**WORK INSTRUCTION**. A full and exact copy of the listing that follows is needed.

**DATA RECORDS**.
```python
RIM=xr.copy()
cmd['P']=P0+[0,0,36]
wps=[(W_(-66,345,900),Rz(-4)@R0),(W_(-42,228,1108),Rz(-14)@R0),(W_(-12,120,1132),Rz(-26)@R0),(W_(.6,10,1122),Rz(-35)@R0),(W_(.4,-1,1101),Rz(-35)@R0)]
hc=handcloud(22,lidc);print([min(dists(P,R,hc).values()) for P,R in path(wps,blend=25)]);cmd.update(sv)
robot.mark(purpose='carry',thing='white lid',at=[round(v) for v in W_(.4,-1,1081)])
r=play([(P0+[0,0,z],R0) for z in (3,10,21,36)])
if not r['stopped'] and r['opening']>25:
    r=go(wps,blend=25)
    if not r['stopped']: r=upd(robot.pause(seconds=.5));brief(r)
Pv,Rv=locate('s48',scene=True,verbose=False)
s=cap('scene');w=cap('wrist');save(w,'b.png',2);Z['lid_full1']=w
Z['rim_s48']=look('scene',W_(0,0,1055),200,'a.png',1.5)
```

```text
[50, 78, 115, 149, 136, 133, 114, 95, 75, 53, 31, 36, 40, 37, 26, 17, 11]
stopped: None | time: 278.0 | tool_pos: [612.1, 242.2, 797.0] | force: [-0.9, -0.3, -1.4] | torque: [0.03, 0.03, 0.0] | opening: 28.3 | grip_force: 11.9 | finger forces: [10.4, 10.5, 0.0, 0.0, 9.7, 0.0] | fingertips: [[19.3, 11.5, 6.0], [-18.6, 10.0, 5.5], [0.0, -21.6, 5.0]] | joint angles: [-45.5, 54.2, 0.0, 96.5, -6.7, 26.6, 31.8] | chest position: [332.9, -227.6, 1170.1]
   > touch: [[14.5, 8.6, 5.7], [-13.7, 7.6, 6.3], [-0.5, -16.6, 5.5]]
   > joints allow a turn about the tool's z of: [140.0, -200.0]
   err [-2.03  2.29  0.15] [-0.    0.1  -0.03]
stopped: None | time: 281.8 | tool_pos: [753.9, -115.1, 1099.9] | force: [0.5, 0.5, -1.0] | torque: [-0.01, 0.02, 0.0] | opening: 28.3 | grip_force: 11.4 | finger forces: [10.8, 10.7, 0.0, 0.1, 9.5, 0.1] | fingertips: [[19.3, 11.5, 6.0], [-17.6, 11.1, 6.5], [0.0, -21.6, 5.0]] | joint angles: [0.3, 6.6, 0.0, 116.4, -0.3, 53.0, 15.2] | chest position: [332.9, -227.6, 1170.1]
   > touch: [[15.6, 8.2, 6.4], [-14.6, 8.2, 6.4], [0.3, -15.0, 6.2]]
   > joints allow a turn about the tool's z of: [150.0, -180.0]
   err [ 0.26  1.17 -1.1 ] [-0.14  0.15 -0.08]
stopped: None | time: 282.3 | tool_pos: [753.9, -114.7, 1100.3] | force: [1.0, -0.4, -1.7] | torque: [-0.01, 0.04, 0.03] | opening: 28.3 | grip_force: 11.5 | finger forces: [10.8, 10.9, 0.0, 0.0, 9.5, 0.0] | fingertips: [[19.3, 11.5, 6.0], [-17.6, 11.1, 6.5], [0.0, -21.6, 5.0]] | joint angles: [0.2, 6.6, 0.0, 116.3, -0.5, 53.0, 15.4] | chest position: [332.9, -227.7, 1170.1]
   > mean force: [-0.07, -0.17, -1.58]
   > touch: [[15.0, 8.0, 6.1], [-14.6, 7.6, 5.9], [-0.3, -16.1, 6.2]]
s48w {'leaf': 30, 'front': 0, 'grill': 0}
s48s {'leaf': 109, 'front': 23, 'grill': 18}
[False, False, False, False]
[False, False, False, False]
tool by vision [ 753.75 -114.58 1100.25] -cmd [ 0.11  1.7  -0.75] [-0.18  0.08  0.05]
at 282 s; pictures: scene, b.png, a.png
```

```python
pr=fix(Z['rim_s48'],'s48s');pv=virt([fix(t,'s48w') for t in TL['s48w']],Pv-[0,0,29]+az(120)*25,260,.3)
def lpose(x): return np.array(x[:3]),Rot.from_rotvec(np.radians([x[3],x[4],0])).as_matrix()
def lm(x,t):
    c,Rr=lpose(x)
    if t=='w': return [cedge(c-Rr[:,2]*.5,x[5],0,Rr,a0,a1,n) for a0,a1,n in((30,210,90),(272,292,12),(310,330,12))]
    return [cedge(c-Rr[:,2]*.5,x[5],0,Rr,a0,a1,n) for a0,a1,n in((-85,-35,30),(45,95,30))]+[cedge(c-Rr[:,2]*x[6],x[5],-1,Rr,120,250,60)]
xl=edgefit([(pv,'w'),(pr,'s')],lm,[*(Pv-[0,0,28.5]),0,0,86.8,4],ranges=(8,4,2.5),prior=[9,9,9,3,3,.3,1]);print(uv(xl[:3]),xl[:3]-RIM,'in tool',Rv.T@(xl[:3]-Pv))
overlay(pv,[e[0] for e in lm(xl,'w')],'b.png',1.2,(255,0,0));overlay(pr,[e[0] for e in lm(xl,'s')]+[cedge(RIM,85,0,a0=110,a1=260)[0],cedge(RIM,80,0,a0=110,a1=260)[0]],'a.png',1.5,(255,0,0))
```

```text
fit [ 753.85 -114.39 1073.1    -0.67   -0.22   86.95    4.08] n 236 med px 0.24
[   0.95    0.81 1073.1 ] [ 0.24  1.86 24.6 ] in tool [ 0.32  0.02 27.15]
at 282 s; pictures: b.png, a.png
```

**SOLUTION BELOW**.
```python
RIM=xr.copy()
cmd['P']=P0+[0,0,36]
wps=[(W_(-66,345,900),Rz(-4)@R0),(W_(-42,228,1108),Rz(-14)@R0),(W_(-12,120,1132),Rz(-26)@R0),(W_(.6,10,1122),Rz(-35)@R0),(W_(.4,-1,1101),Rz(-35)@R0)]
hc=handcloud(22,lidc);print([min(dists(P,R,hc).values()) for P,R in path(wps,blend=25)]);cmd.update(sv)
robot.mark(purpose='carry',thing='white lid',at=[round(v) for v in W_(.4,-1,1081)])
r=play([(P0+[0,0,z],R0) for z in (3,10,21,36)])
if not r['stopped'] and r['opening']>25:
    r=go(wps,blend=25)
    if not r['stopped']: r=upd(robot.pause(seconds=.5));brief(r)
Pv,Rv=locate('s48',scene=True,verbose=False)
s=cap('scene');w=cap('wrist');save(w,'b.png',2);Z['lid_full1']=w
Z['rim_s48']=look('scene',W_(0,0,1055),200,'a.png',1.5)
```

```text
[50, 78, 115, 149, 136, 133, 114, 95, 75, 53, 31, 36, 40, 37, 26, 17, 11]
stopped: None | time: 278.0 | tool_pos: [612.1, 242.2, 797.0] | force: [-0.9, -0.3, -1.4] | torque: [0.03, 0.03, 0.0] | opening: 28.3 | grip_force: 11.9 | finger forces: [10.4, 10.5, 0.0, 0.0, 9.7, 0.0] | fingertips: [[19.3, 11.5, 6.0], [-18.6, 10.0, 5.5], [0.0, -21.6, 5.0]] | joint angles: [-45.5, 54.2, 0.0, 96.5, -6.7, 26.6, 31.8] | chest position: [332.9, -227.6, 1170.1]
   > touch: [[14.5, 8.6, 5.7], [-13.7, 7.6, 6.3], [-0.5, -16.6, 5.5]]
   > joints allow a turn about the tool's z of: [140.0, -200.0]
   err [-2.03  2.29  0.15] [-0.    0.1  -0.03]
stopped: None | time: 281.8 | tool_pos: [753.9, -115.1, 1099.9] | force: [0.5, 0.5, -1.0] | torque: [-0.01, 0.02, 0.0] | opening: 28.3 | grip_force: 11.4 | finger forces: [10.8, 10.7, 0.0, 0.1, 9.5, 0.1] | fingertips: [[19.3, 11.5, 6.0], [-17.6, 11.1, 6.5], [0.0, -21.6, 5.0]] | joint angles: [0.3, 6.6, 0.0, 116.4, -0.3, 53.0, 15.2] | chest position: [332.9, -227.6, 1170.1]
   > touch: [[15.6, 8.2, 6.4], [-14.6, 8.2, 6.4], [0.3, -15.0, 6.2]]
   > joints allow a turn about the tool's z of: [150.0, -180.0]
   err [ 0.26  1.17 -1.1 ] [-0.14  0.15 -0.08]
stopped: None | time: 282.3 | tool_pos: [753.9, -114.7, 1100.3] | force: [1.0, -0.4, -1.7] | torque: [-0.01, 0.04, 0.03] | opening: 28.3 | grip_force: 11.5 | finger forces: [10.8, 10.9, 0.0, 0.0, 9.5, 0.0] | fingertips: [[19.3, 11.5, 6.0], [-17.6, 11.1, 6.5], [0.0, -21.6, 5.0]] | joint angles: [0.2, 6.6, 0.0, 116.3, -0.5, 53.0, 15.4] | chest position: [332.9, -227.7, 1170.1]
   > mean force: [-0.07, -0.17, -1.58]
   > touch: [[15.0, 8.0, 6.1], [-14.6, 7.6, 5.9], [-0.3, -16.1, 6.2]]
s48w {'leaf': 30, 'front': 0, 'grill': 0}
s48s {'leaf': 109, 'front': 23, 'grill': 18}
[False, False, False, False]
[False, False, False, False]
tool by vision [ 753.75 -114.58 1100.25] -cmd [ 0.11  1.7  -0.75] [-0.18  0.08  0.05]
at 282 s; pictures: scene, b.png, a.png
```

```python
pr=fix(Z['rim_s48'],'s48s');pv=virt([fix(t,'s48w') for t in TL['s48w']],Pv-[0,0,29]+az(120)*25,260,.3)
def lpose(x): return np.array(x[:3]),Rot.from_rotvec(np.radians([x[3],x[4],0])).as_matrix()
def lm(x,t):
    c,Rr=lpose(x)
    if t=='w': return [cedge(c-Rr[:,2]*.5,x[5],0,Rr,a0,a1,n) for a0,a1,n in((30,210,90),(272,292,12),(310,330,12))]
    return [cedge(c-Rr[:,2]*.5,x[5],0,Rr,a0,a1,n) for a0,a1,n in((-85,-35,30),(45,95,30))]+[cedge(c-Rr[:,2]*x[6],x[5],-1,Rr,120,250,60)]
xl=edgefit([(pv,'w'),(pr,'s')],lm,[*(Pv-[0,0,28.5]),0,0,86.8,4],ranges=(8,4,2.5),prior=[9,9,9,3,3,.3,1]);print(uv(xl[:3]),xl[:3]-RIM,'in tool',Rv.T@(xl[:3]-Pv))
overlay(pv,[e[0] for e in lm(xl,'w')],'b.png',1.2,(255,0,0));overlay(pr,[e[0] for e in lm(xl,'s')]+[cedge(RIM,85,0,a0=110,a1=260)[0],cedge(RIM,80,0,a0=110,a1=260)[0]],'a.png',1.5,(255,0,0))
```

```text
fit [ 753.85 -114.39 1073.1    -0.67   -0.22   86.95    4.08] n 236 med px 0.24
[   0.95    0.81 1073.1 ] [ 0.24  1.86 24.6 ] in tool [ 0.32  0.02 27.15]
at 282 s; pictures: b.png, a.png
```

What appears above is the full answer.